Los principales medios de comunicación afines ideológicamente al gobierno ha reparado en esta cuestión y han comenzado la defensa y exaltación del programa en cuestión como el último baluarte frente a la barbarie fascista. Paradójicamente la izquierda culta y elitista acaba reivindicando un programa que hace ostentación de la zafiedad y de la incultura.
No siempre este esquema mítico se encuentra en productos culturales tan poco elaborados como el programa de televisión al que nos referimos, sin nombrarlo expresamente. Ello obedece a razones que el lector podrá fácilmente adivinar.

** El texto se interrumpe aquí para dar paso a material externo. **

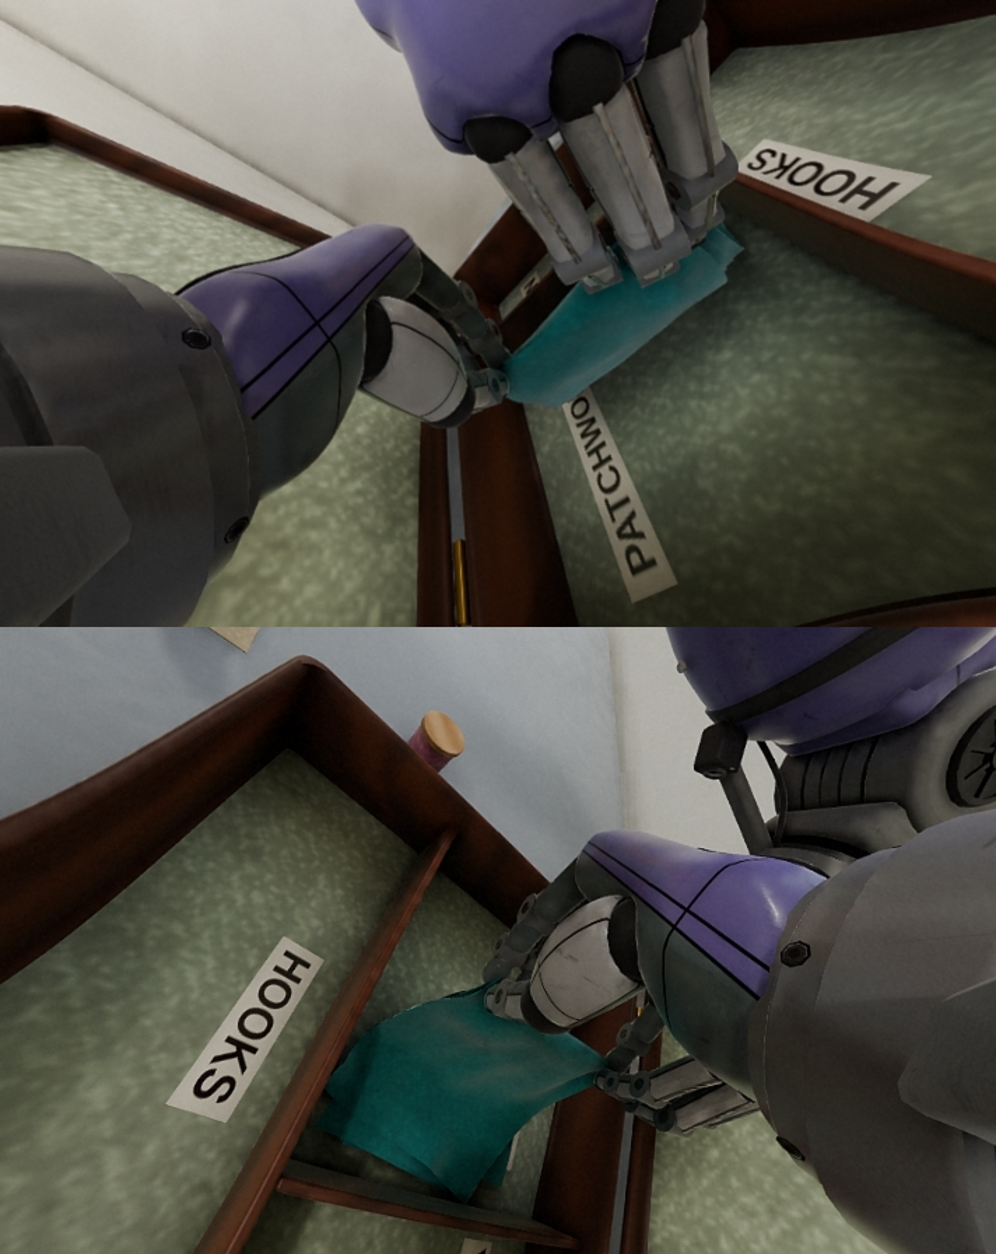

También productos culturales mucho más elaborados y estéticamente mucho más logrados descansan en un esquema argumentativo similar. El joven papa es una célebre serie de televisión creada por el realizador italiano Paolo Sorrentino. Heredero a partes iguales del decadentismo viscontiniano como de los universos oníricos de Federico Fellini, Sorrentino es un digno heredero de la Gauche divine francesa y no lo oculta precisamente. En esta serie en cuestión, de la que se acaba de estrenar recientemente una secuela, se pretende hacer un pastiche satírico-ideológico del catolicismo, del papado y del conservadurismo en general. La elección de Donald Trump sirvió de inspiración para la elaboración de esta serie. Cuando las organizaciones políticas y religiosas se ven sometidas a presiones externas e internas que amenazan con hacerlas implosionar se producen fenómenos que desconciertan las lecturas progresistas acerca de la historia: la radicalidad suele prevalecer frente a las tendencias posibilistas. Ya fuera con la reacción jacobina que llegó a desconcertar al propio Kant, el “progre” de aquel momento histórico o más recientemente con la elección de un presidente en los Estados Unidos que ha hecho del “America first” el lema de su acción de gobierno.
Sorrentino presenta en su serie una caricatura de curia, dominada por un papa soberbio e intransigente frente a ciertos sectores de la misma que postulan un posibilismo político adaptado a los nuevos tiempos mientras se mantienen hipócritamente las formas. De esta forma el realizador italiano cree estar contribuyendo a crear un imaginario colectivo determinado que lleva a denostar unas ideas, las conservadoras, a partir de los vicios privados de aquellos que dicen encarnarlas.
En lo que no reparan ni Sorrentino ni el famoso presentador en cuestión es que sus “productos culturales” consiguen justo lo contrario: apuntalar la fortaleza de unas ideas que resisten incluso las insuficiencias y las carencias, reales o presuntas, de aquellos que las defienden. Como apunta el personaje interpretado por Jude Law, aquello que se convierte en objeto de repudio se torna en misterioso y curiosamente en algo profundamente atractivo.